Effect of Ga2O3 Content on the Activity of Al2O3-Supported Catalysts for the CO2-Assisted Oxidative Dehydrogenation of Propane

Propylene production through the CO2-assisted oxidative dehydrogenation of propane (CO2-ODP) is an effective route able to address the ever-increasing demand for propylene and simultaneously utilize CO2. In this study, a series of alumina-supported gallium oxide catalysts of variable Ga2O3 loading was synthesized, characterized, and evaluated with respect to their activity for the CO2-ODP reaction. It was found that both the catalysts’ physicochemical characteristics and performance were strongly affected by the amount of Ga2O3 dispersed on Al2O3. Surface basicity was maximized for the sample containing 20 wt.% Ga2O3, whereas surface acidity was monotonically increased with increasing Ga2O3 loading. A volcano-type correlation was found between catalytic performance and acid/base properties, according to which propane conversion and propylene yield exhibited optimum values for intermediate surface basicity and acidity, which both correspond to the sample containing 30 wt.% Ga2O3. The dispersion of a suitable amount of Ga2O3 on the Al2O3 surface not only enhances the conversion of propane to propylene but also suppresses the formation of side products (C2H4, CH4, and C2H6) at temperatures of practical interest.
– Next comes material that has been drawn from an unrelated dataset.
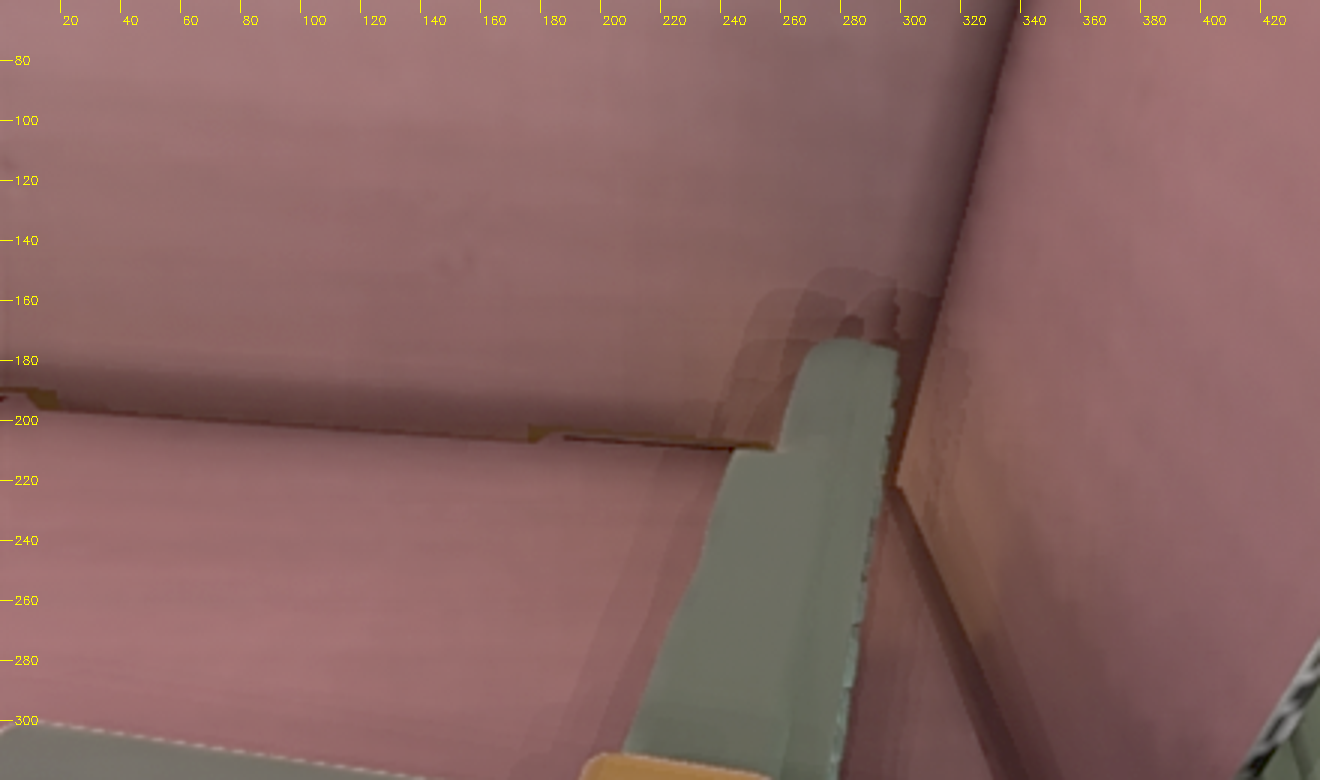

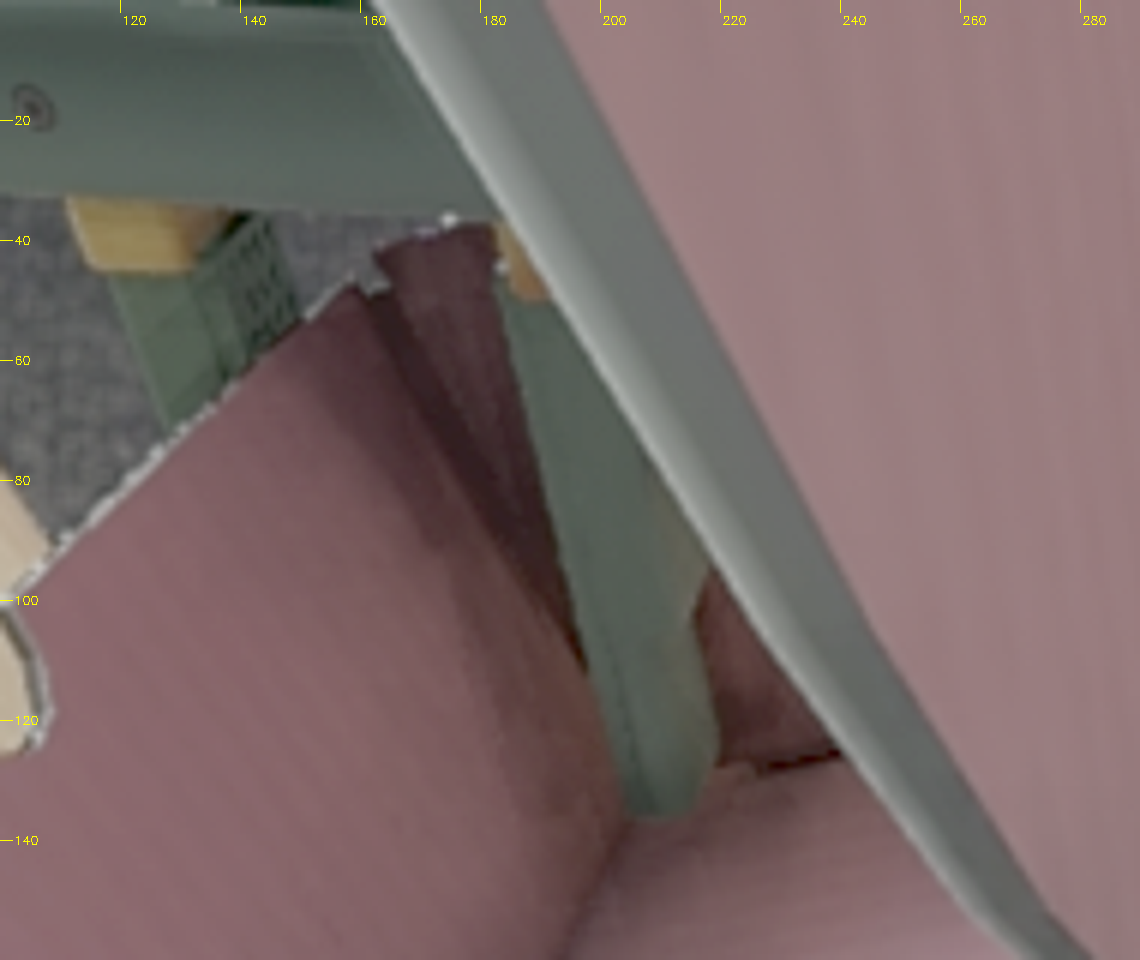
The 30%Ga2O3-Al2O3 catalyst exhibited very good stability at 550 °C, where byproduct formation and carbon deposition were limited. Mechanistic studies indicated that the reaction proceeds through a two-step oxidative route with the participation of CO2 in the abstraction of H2, originating from propane dehydrogenation, through the reverse water–gas reaction (RWGS) reaction, shifting the thermodynamic equilibrium towards propylene generation.